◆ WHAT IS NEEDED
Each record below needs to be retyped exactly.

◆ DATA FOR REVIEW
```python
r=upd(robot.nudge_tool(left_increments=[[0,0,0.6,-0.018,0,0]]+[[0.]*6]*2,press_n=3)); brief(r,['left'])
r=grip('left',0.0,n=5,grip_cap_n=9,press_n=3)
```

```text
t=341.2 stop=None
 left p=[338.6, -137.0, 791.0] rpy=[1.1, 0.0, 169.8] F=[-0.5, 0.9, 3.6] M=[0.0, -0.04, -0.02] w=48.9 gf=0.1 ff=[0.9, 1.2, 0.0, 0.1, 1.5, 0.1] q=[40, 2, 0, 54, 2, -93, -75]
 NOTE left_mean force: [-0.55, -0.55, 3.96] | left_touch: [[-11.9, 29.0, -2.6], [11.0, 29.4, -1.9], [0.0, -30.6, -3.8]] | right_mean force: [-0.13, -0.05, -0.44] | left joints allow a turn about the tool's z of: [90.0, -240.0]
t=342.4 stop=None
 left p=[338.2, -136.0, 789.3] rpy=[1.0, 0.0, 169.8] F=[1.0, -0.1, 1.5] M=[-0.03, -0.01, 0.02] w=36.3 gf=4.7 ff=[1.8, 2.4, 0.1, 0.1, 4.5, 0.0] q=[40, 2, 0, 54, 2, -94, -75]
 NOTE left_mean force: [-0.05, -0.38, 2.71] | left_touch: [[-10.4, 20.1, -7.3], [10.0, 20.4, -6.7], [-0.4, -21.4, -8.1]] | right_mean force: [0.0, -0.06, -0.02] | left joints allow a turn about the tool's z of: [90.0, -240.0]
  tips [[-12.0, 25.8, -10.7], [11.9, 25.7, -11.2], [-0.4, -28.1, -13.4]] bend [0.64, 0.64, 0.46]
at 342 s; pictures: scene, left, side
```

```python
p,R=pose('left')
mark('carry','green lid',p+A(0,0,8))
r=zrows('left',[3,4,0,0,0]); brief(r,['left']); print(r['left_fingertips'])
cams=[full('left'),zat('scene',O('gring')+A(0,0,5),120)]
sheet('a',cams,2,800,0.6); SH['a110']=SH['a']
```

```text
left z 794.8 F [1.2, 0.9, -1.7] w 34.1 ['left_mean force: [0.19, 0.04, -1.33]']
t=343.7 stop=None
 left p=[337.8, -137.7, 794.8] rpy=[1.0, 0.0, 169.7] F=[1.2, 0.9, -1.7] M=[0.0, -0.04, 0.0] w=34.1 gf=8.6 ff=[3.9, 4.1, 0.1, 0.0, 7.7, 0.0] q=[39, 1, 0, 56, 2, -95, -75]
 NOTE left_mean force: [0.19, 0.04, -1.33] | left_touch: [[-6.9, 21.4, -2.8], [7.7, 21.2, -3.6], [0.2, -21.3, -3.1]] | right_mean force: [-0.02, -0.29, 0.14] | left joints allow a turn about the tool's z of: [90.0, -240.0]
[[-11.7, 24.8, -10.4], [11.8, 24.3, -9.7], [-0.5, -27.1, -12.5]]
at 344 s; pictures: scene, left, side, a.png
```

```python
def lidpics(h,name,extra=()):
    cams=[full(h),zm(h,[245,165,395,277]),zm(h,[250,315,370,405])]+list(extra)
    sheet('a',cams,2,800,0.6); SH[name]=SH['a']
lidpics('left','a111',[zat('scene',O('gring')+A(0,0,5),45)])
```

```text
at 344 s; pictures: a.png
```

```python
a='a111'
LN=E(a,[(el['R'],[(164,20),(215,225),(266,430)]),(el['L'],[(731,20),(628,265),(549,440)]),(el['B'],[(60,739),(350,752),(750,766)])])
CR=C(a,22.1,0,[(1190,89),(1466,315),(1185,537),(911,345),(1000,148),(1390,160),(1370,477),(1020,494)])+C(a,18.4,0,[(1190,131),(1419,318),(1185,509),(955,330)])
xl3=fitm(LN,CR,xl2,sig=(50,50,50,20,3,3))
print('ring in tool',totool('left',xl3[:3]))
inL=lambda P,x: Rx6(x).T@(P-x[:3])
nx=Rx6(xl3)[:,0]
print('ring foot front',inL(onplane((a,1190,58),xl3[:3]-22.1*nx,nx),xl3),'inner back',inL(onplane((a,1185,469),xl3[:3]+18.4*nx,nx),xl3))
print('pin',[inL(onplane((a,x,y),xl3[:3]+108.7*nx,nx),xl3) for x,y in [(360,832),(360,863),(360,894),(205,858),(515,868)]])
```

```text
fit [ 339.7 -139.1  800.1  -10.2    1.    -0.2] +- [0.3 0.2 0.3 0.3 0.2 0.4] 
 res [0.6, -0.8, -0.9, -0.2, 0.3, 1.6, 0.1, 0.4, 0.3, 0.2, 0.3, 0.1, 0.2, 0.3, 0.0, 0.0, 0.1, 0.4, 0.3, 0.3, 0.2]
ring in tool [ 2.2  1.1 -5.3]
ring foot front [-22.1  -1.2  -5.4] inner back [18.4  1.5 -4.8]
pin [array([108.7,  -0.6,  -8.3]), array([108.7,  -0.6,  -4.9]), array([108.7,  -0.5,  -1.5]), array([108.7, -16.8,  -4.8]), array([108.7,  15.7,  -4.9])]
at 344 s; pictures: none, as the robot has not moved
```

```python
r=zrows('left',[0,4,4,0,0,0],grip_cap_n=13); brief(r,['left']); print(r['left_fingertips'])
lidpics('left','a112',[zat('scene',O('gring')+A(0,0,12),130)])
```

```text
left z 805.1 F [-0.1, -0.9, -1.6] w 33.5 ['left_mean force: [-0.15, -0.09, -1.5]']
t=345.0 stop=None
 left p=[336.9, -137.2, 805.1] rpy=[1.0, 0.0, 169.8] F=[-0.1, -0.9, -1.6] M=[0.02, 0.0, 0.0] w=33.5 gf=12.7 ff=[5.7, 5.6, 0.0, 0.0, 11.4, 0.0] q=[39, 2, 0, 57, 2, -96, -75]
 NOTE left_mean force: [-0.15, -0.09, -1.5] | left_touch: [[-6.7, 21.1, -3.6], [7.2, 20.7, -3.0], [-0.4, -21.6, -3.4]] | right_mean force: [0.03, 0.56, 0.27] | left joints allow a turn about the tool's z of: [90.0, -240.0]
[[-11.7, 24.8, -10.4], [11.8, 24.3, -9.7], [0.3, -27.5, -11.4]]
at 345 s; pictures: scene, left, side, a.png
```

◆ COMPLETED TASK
```python
r=upd(robot.nudge_tool(left_increments=[[0,0,0.6,-0.018,0,0]]+[[0.]*6]*2,press_n=3)); brief(r,['left'])
r=grip('left',0.0,n=5,grip_cap_n=9,press_n=3)
```

```text
t=341.2 stop=None
 left p=[338.6, -137.0, 791.0] rpy=[1.1, 0.0, 169.8] F=[-0.5, 0.9, 3.6] M=[0.0, -0.04, -0.02] w=48.9 gf=0.1 ff=[0.9, 1.2, 0.0, 0.1, 1.5, 0.1] q=[40, 2, 0, 54, 2, -93, -75]
 NOTE left_mean force: [-0.55, -0.55, 3.96] | left_touch: [[-11.9, 29.0, -2.6], [11.0, 29.4, -1.9], [0.0, -30.6, -3.8]] | right_mean force: [-0.13, -0.05, -0.44] | left joints allow a turn about the tool's z of: [90.0, -240.0]
t=342.4 stop=None
 left p=[338.2, -136.0, 789.3] rpy=[1.0, 0.0, 169.8] F=[1.0, -0.1, 1.5] M=[-0.03, -0.01, 0.02] w=36.3 gf=4.7 ff=[1.8, 2.4, 0.1, 0.1, 4.5, 0.0] q=[40, 2, 0, 54, 2, -94, -75]
 NOTE left_mean force: [-0.05, -0.38, 2.71] | left_touch: [[-10.4, 20.1, -7.3], [10.0, 20.4, -6.7], [-0.4, -21.4, -8.1]] | right_mean force: [0.0, -0.06, -0.02] | left joints allow a turn about the tool's z of: [90.0, -240.0]
  tips [[-12.0, 25.8, -10.7], [11.9, 25.7, -11.2], [-0.4, -28.1, -13.4]] bend [0.64, 0.64, 0.46]
at 342 s; pictures: scene, left, side
```

```python
p,R=pose('left')
mark('carry','green lid',p+A(0,0,8))
r=zrows('left',[3,4,0,0,0]); brief(r,['left']); print(r['left_fingertips'])
cams=[full('left'),zat('scene',O('gring')+A(0,0,5),120)]
sheet('a',cams,2,800,0.6); SH['a110']=SH['a']
```

```text
left z 794.8 F [1.2, 0.9, -1.7] w 34.1 ['left_mean force: [0.19, 0.04, -1.33]']
t=343.7 stop=None
 left p=[337.8, -137.7, 794.8] rpy=[1.0, 0.0, 169.7] F=[1.2, 0.9, -1.7] M=[0.0, -0.04, 0.0] w=34.1 gf=8.6 ff=[3.9, 4.1, 0.1, 0.0, 7.7, 0.0] q=[39, 1, 0, 56, 2, -95, -75]
 NOTE left_mean force: [0.19, 0.04, -1.33] | left_touch: [[-6.9, 21.4, -2.8], [7.7, 21.2, -3.6], [0.2, -21.3, -3.1]] | right_mean force: [-0.02, -0.29, 0.14] | left joints allow a turn about the tool's z of: [90.0, -240.0]
[[-11.7, 24.8, -10.4], [11.8, 24.3, -9.7], [-0.5, -27.1, -12.5]]
at 344 s; pictures: scene, left, side, a.png
```

```python
def lidpics(h,name,extra=()):
    cams=[full(h),zm(h,[245,165,395,277]),zm(h,[250,315,370,405])]+list(extra)
    sheet('a',cams,2,800,0.6); SH[name]=SH['a']
lidpics('left','a111',[zat('scene',O('gring')+A(0,0,5),45)])
```

```text
at 344 s; pictures: a.png
```

```python
a='a111'
LN=E(a,[(el['R'],[(164,20),(215,225),(266,430)]),(el['L'],[(731,20),(628,265),(549,440)]),(el['B'],[(60,739),(350,752),(750,766)])])
CR=C(a,22.1,0,[(1190,89),(1466,315),(1185,537),(911,345),(1000,148),(1390,160),(1370,477),(1020,494)])+C(a,18.4,0,[(1190,131),(1419,318),(1185,509),(955,330)])
xl3=fitm(LN,CR,xl2,sig=(50,50,50,20,3,3))
print('ring in tool',totool('left',xl3[:3]))
inL=lambda P,x: Rx6(x).T@(P-x[:3])
nx=Rx6(xl3)[:,0]
print('ring foot front',inL(onplane((a,1190,58),xl3[:3]-22.1*nx,nx),xl3),'inner back',inL(onplane((a,1185,469),xl3[:3]+18.4*nx,nx),xl3))
print('pin',[inL(onplane((a,x,y),xl3[:3]+108.7*nx,nx),xl3) for x,y in [(360,832),(360,863),(360,894),(205,858),(515,868)]])
```

```text
fit [ 339.7 -139.1  800.1  -10.2    1.    -0.2] +- [0.3 0.2 0.3 0.3 0.2 0.4] 
 res [0.6, -0.8, -0.9, -0.2, 0.3, 1.6, 0.1, 0.4, 0.3, 0.2, 0.3, 0.1, 0.2, 0.3, 0.0, 0.0, 0.1, 0.4, 0.3, 0.3, 0.2]
ring in tool [ 2.2  1.1 -5.3]
ring foot front [-22.1  -1.2  -5.4] inner back [18.4  1.5 -4.8]
pin [array([108.7,  -0.6,  -8.3]), array([108.7,  -0.6,  -4.9]), array([108.7,  -0.5,  -1.5]), array([108.7, -16.8,  -4.8]), array([108.7,  15.7,  -4.9])]
at 344 s; pictures: none, as the robot has not moved
```

```python
r=zrows('left',[0,4,4,0,0,0],grip_cap_n=13); brief(r,['left']); print(r['left_fingertips'])
lidpics('left','a112',[zat('scene',O('gring')+A(0,0,12),130)])
```

```text
left z 805.1 F [-0.1, -0.9, -1.6] w 33.5 ['left_mean force: [-0.15, -0.09, -1.5]']
t=345.0 stop=None
 left p=[336.9, -137.2, 805.1] rpy=[1.0, 0.0, 169.8] F=[-0.1, -0.9, -1.6] M=[0.02, 0.0, 0.0] w=33.5 gf=12.7 ff=[5.7, 5.6, 0.0, 0.0, 11.4, 0.0] q=[39, 2, 0, 57, 2, -96, -75]
 NOTE left_mean force: [-0.15, -0.09, -1.5] | left_touch: [[-6.7, 21.1, -3.6], [7.2, 20.7, -3.0], [-0.4, -21.6, -3.4]] | right_mean force: [0.03, 0.56, 0.27] | left joints allow a turn about the tool's z of: [90.0, -240.0]
[[-11.7, 24.8, -10.4], [11.8, 24.3, -9.7], [0.3, -27.5, -11.4]]
at 345 s; pictures: scene, left, side, a.png
```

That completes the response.